ARNOLD CLASSIC 2008
EL "HAT TRICK" DE DEXTER EN COLUMBUS
Dexter Jackson consigue su tercer Arnold
Por Garry Bartlett
Fotos: Garry Bartlett, Irvin J. Gelb, Ralph DeHaan y Rich Baker
Corría el año 1970 cuando, después de volar toda la noche desde Londres, el joven Arnold Schwarzenegger puso el pie en Columbus (Ohio, EE UU). Su objetivo era ganar el Campeonato del Mundo de culturismo, cuyo organizador era Jim Lorimer.
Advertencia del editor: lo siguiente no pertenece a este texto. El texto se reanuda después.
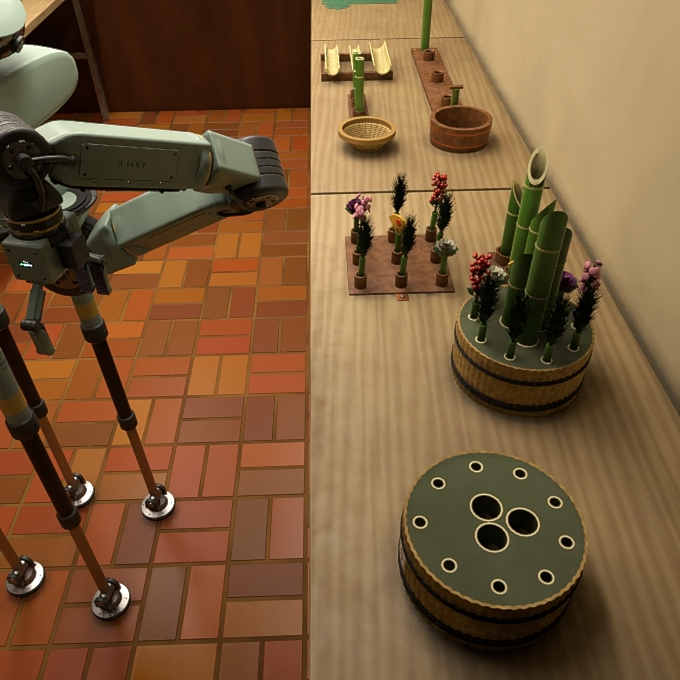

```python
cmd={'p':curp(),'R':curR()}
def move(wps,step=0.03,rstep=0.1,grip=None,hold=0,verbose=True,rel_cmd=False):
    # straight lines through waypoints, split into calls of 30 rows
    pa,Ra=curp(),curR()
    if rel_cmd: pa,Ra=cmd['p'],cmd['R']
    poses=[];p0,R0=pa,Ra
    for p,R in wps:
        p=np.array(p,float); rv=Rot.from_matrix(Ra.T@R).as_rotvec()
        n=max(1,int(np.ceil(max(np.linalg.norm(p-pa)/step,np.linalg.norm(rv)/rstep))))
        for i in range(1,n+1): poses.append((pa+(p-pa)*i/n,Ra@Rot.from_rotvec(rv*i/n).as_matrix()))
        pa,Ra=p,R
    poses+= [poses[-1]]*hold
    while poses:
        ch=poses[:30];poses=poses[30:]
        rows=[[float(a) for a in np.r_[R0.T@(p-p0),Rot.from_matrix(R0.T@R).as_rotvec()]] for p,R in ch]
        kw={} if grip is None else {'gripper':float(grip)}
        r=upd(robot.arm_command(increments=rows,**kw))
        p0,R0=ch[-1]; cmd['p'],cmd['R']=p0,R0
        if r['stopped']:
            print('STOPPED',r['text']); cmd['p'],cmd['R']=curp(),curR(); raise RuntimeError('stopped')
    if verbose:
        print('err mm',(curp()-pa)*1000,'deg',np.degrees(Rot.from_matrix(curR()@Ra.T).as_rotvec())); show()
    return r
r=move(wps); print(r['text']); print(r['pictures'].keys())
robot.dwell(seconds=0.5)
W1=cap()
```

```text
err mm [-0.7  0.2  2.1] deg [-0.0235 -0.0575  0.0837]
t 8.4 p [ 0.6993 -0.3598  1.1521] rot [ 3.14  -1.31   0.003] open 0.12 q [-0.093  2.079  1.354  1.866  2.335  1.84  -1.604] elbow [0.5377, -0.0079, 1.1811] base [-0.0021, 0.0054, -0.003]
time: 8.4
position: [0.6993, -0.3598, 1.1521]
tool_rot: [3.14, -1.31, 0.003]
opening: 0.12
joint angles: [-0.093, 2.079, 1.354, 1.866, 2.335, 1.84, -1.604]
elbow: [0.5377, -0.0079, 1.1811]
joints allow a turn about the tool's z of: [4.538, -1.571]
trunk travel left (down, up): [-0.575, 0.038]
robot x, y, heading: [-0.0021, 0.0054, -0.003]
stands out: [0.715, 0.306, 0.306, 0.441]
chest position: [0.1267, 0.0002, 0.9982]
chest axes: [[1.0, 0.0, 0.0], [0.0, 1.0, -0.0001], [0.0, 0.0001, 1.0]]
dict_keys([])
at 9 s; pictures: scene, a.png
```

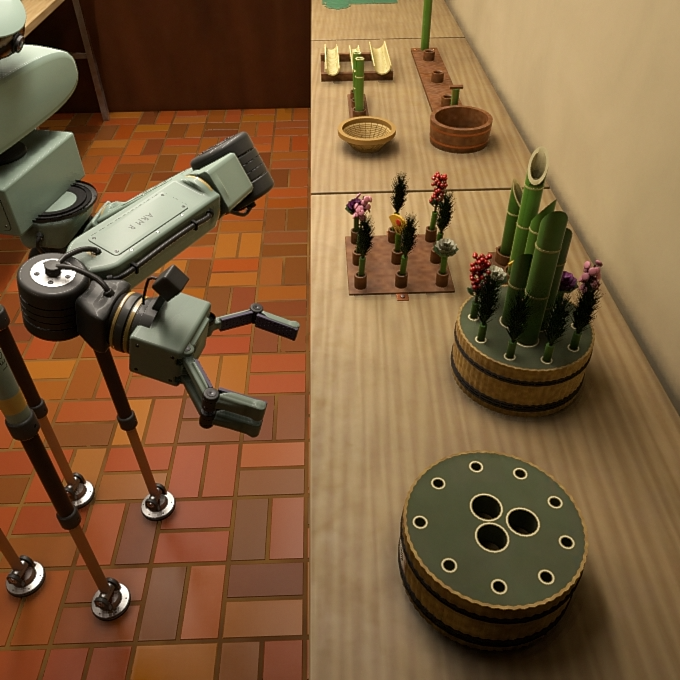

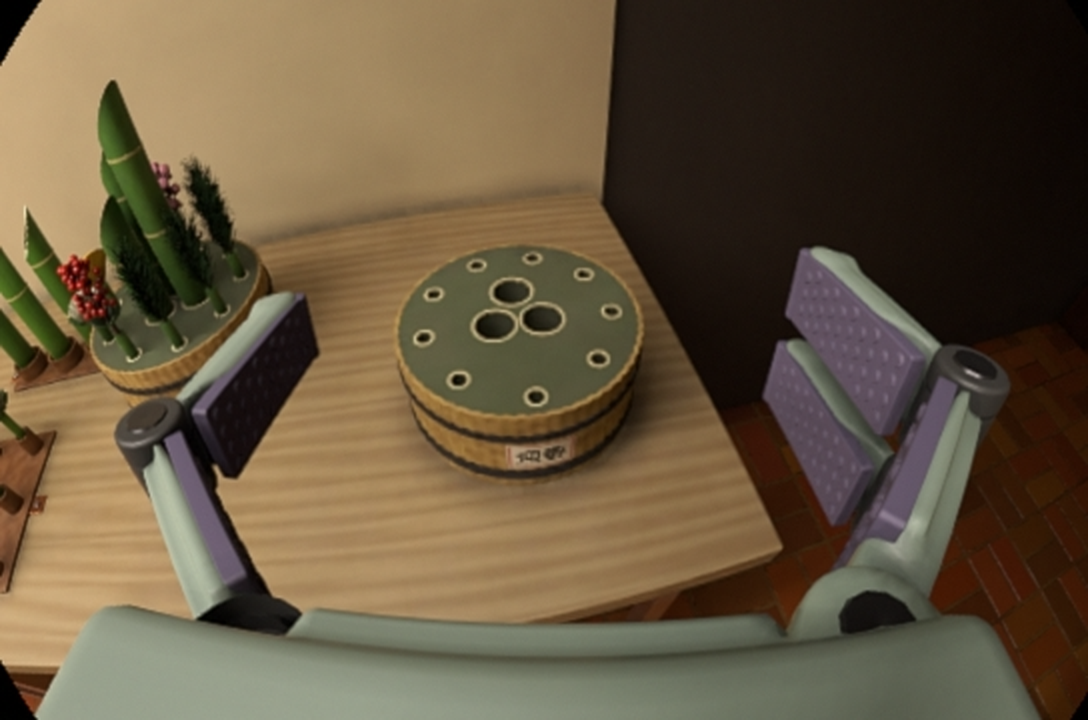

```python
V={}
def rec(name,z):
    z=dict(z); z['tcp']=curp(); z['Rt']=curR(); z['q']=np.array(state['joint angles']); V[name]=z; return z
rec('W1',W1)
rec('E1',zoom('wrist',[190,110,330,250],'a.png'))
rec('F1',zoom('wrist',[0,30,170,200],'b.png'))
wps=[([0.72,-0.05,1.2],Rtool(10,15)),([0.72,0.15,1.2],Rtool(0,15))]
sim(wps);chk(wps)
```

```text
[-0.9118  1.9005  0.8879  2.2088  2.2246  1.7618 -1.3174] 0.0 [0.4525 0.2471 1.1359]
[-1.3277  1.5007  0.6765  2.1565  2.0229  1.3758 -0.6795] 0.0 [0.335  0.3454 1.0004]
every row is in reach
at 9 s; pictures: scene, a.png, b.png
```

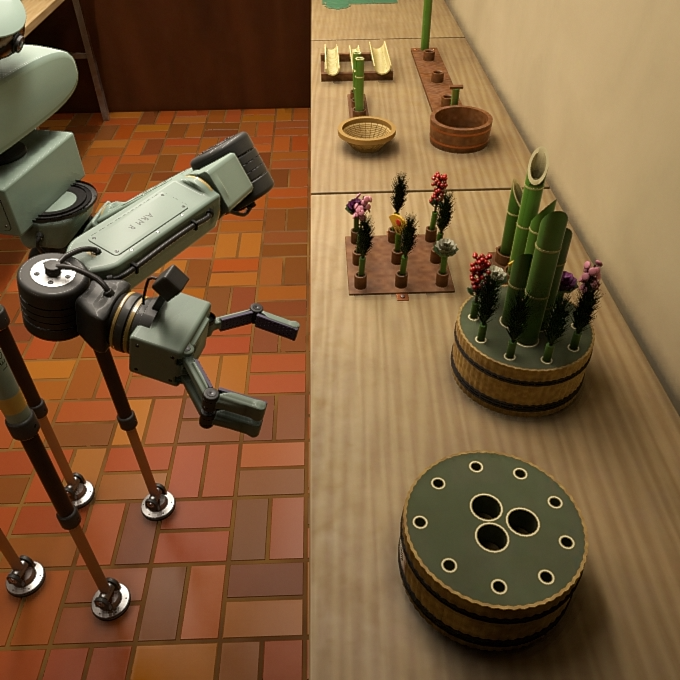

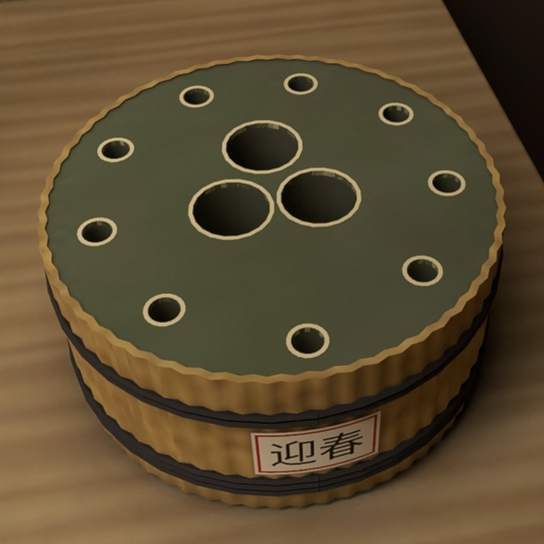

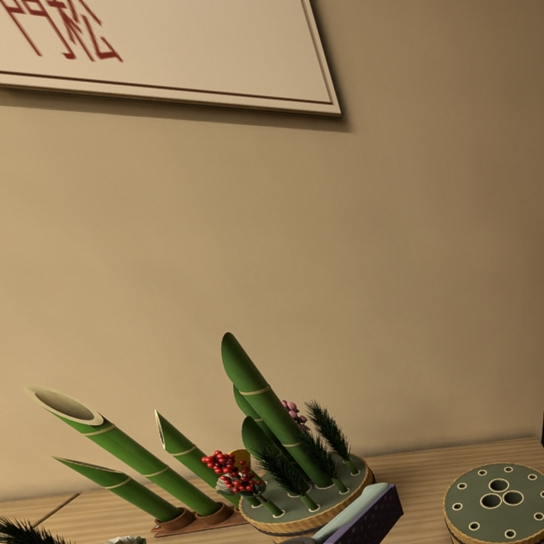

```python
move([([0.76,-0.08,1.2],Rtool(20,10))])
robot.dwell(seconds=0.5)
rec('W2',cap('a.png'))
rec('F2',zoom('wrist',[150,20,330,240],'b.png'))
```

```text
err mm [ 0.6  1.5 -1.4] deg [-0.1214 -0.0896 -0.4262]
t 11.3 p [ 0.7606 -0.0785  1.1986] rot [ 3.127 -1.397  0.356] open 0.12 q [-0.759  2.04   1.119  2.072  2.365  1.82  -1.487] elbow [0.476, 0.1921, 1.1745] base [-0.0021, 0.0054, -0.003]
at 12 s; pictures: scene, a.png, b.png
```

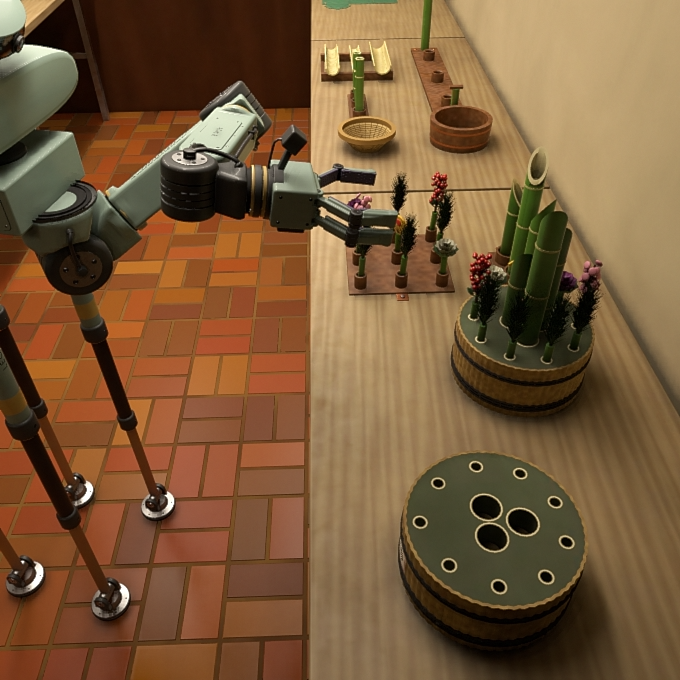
Este enorme muchacho austriaco ganó la competición y causó furor hasta el punto que transformó el mundo culturista. Sin embargo, ocurrió algo más importante que esta victoria: su encuentro con Jim Lorimer. Tiempo después, Arnold dijo que fue uno de los momentos más trascendentales de su vida. Schwarzenegger estaba tan impresionado por la forma en que Lorimer organizaba los eventos, que acudió a él para proponerle una colaboración futura en la organización de competiciones. Se dibuja una sonrisa en la cara de Jim cuando recuerda el día en que este joven austriaco, lleno de confianza y entusiasmo, le hizo esa propuesta. Parecía una locura, pero había algo en este joven que le llamaba la atención. Conectaron en seguida y mantuvieron el contacto durante la carrera de Arnold.
Han pasado 30 años y la colaboración entre Lorimer y Schwarzenegger se ha convertido en leyenda. Han organizado muchas competiciones en Columbus, incluido el primer Arnold Classic en 1989.
Lo que comenzó como un encuentro anecdótico entre un atleta y un promotor, se ha convertido en un fenómeno mundial. En la película Campo de sueños, Kevin Costner oía una voz que decía: “Si lo construyes, vendrán”. Y se podría decir lo mismo de la ciudad de Columbus: “Si lo organizas, vendrán”; y fueron miles los que acudieron al Arnold Classic and Sports Festival de 2008, en el que se mostraron 27 deportes y 17.000 atletas y la feria contó con 650 stands.
Aunque la llegada de 150.000 fans es mérito de todos los deportes que se exhiben, muchos llevan 20 años viajando a Columbus por una atracción en concreto: el Arnold Classic Bodybuilding Championships.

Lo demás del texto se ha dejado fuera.